Revienta un nuevo escándalo de privacidad para Google, luego de que se ha descubierto que la compañía rastrea a sus usuarios; aunque le hayan sido denegados los permisos para hacerlo.

La agencia informativa Associated Press (AP), en colaboración con la Universidad de Princeton; han publicado los resultados de su investigación conjunta. Confirmando que el gigante informático sería más intrusivo de lo que muchos creen, tanto en Android como en iOS.

La investigación se centra en el historial y la línea del tiempo de locaciones almacenadas en Google Maps. Supuestamente si se desactivan los permisos la plataforma dejaría de registrar los movimientos.
Pero esto ha resultado no ser cierto. Ya que incluso si se pausan esos permisos Google Maps, por ejemplo, crea un registro de locación; en el momento mismo que la app es abierta.
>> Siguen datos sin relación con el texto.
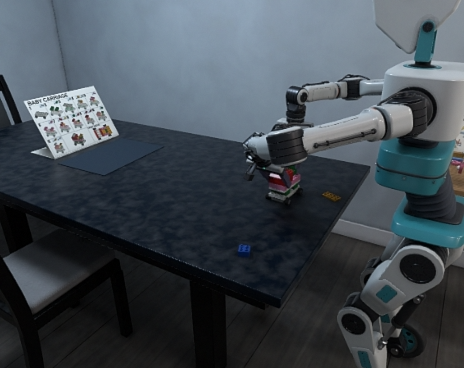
A la par que Google envía notificaciones sobre el clima en la localidad donde se encuentra el usuario; o registra búsquedas realizadas desde el punto geográfico donde se realizó la consulta.

Bajo la lógica de esos hallazgos existiría una considerable serie de actividades registradas por Google sin el consentimiento expreso de sus usuarios.

La compañía respondió y básicamente afirman que ellos siempre han sido claros sobre sus términos y condiciones. Sólo que falta leer con atención:

“Hay varias maneras diferentes en que Google puede usar la ubicación de sus usuarios para mejorar la experiencia de las personas. Eso incluye al Historial de ubicaciones, la actividad web y de aplicaciones; y los servicios de ubicación, a nivel del dispositivo”.
“Proporcionamos descripciones claras de estas herramientas y controles robustos para que las personas puedan activarlas o desactivarlas; y eliminar sus historiales en cualquier momento”.

De hecho, la compañía tiene un apartado en su sitio web donde describe cómo hacerlo paso por paso. El problema es que al hacerlo la plataforma ya no funcionará al 100%. Sobre todo, Google Assistant.

El historial de locaciones y el historial de actividades (realizadas en esas locaciones) son cosas distintas para Google. Y parece que ha estado sacando provecho de ello.